A Texas school district will create its own police department after ending its partnership with two local law enforcement agencies.

For decades, Round Rock ISD, the largest in Williamson County, used deputies from the Williamson County Sheriff’s Office and Round Rock police officers as school resource officers, reports KVUE. Last Tuesday, the county’s Commissioner Court declined to vote on a motion to extend those partnerships.

“What if the hands start going up saying how about me, cover me, cover me?” Commissioner Terry Cook said. “All of a sudden, are we providing a platoon – which is 50 people – to the school districts?”

Some disagreed with the decision, including the Board of Trustees Vice President Steve Math.

“I personally believe the disadvantages outweigh the advantages because it’s going to cost a lot more money to build our own police department and the quality is unknown,” he said. “We love our SROs and we prefer that quality.”

Earlier this year, Round Rock Police cited a lack of staffing levels to be able to provide security for schools come 2021.

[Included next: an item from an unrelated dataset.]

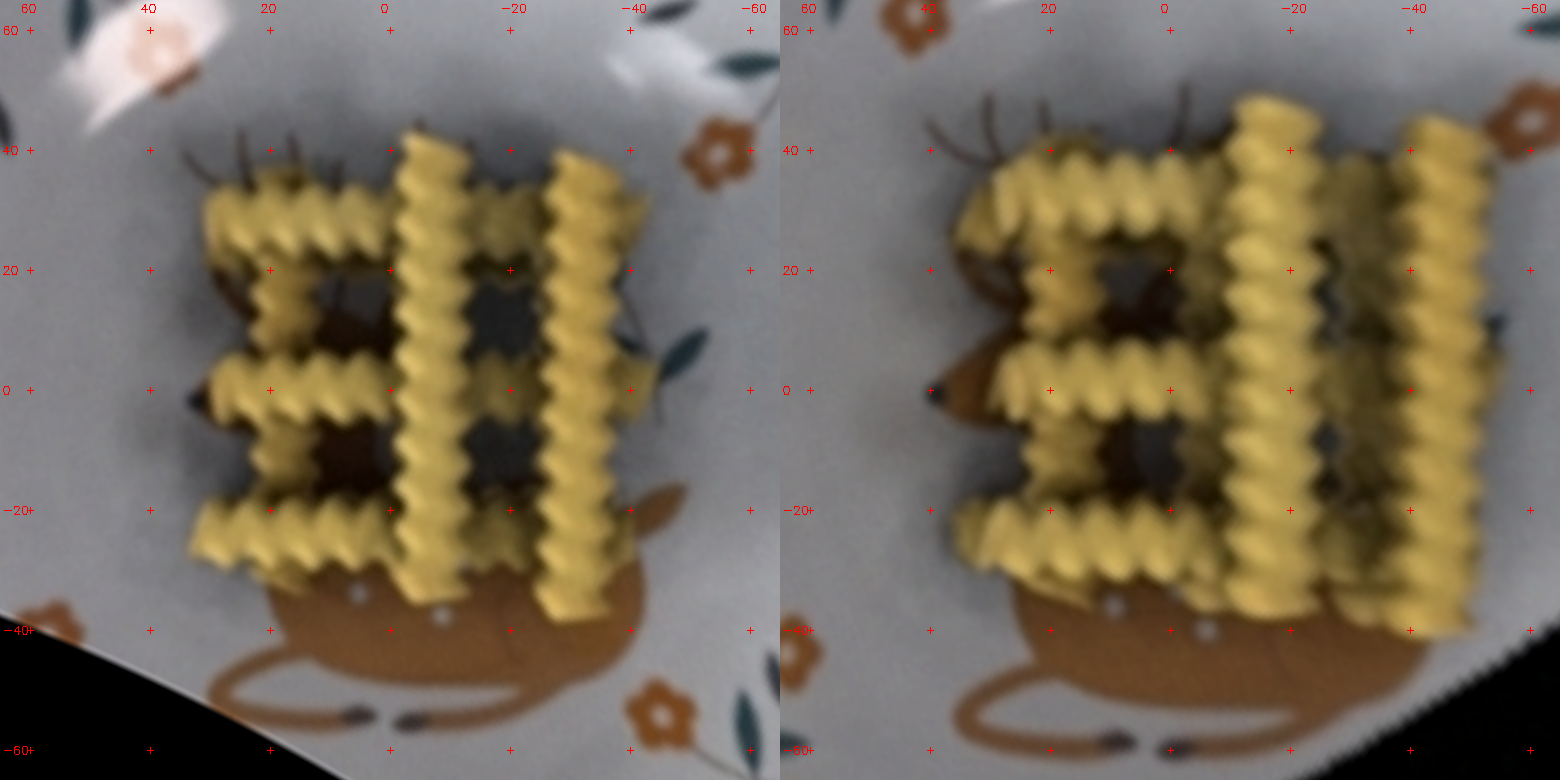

By June 2021, deputies and police officers will begin transitioning out of Round Rock schools. There are approximately 20-25 officers under the current force but RRISD hopes to increase those numbers with its new department, according to CBS Austin.

The district superintendent will be supervising the RRISD Police Department.

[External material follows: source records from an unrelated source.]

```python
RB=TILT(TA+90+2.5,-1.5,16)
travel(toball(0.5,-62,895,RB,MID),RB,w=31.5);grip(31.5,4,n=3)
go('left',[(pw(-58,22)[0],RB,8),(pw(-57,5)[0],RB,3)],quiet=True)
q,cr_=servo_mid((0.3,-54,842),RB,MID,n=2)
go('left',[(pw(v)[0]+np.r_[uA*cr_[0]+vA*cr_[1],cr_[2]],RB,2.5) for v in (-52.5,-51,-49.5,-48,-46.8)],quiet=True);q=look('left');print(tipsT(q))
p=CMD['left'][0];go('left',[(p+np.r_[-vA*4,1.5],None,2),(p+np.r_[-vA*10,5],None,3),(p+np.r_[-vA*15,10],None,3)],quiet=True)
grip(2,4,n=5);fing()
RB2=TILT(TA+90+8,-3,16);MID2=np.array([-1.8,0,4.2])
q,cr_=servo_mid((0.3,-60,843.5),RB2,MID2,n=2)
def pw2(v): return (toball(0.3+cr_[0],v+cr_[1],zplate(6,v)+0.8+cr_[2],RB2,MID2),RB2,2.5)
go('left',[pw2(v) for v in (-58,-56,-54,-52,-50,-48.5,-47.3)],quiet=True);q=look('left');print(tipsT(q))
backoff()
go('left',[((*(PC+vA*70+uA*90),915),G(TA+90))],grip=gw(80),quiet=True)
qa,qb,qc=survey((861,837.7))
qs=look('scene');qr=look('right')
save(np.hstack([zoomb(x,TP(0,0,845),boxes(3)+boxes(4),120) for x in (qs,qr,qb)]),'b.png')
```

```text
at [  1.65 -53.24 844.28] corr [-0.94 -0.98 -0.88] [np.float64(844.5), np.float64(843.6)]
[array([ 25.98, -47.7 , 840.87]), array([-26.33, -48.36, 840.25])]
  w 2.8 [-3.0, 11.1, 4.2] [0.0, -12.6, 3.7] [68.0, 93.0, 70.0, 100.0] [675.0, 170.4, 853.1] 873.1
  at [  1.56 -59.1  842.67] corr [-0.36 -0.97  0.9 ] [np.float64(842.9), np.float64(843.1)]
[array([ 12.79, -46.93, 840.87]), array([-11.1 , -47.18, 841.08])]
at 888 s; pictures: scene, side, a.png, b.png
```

“It’s similar to what we have now: so one SRO at each middle school, two at each of our high schools and maybe a rover and two sergeants,” said Board of Trustees President Amy Weir. “I would say the majority of our parents do feel more comfortable having an officer on our middle school and high school campuses.”

Executive director of safety and security at RRISD Jeffrey Yarbough said the new force will be trained in working with students who are dealing with emotional issues, such as depression and bullying.

“It’s a lot bigger than being that police officer on campus to deal with the crime,” he said. It’s that police officer on campus that’s trained to recognize when students are in crisis.”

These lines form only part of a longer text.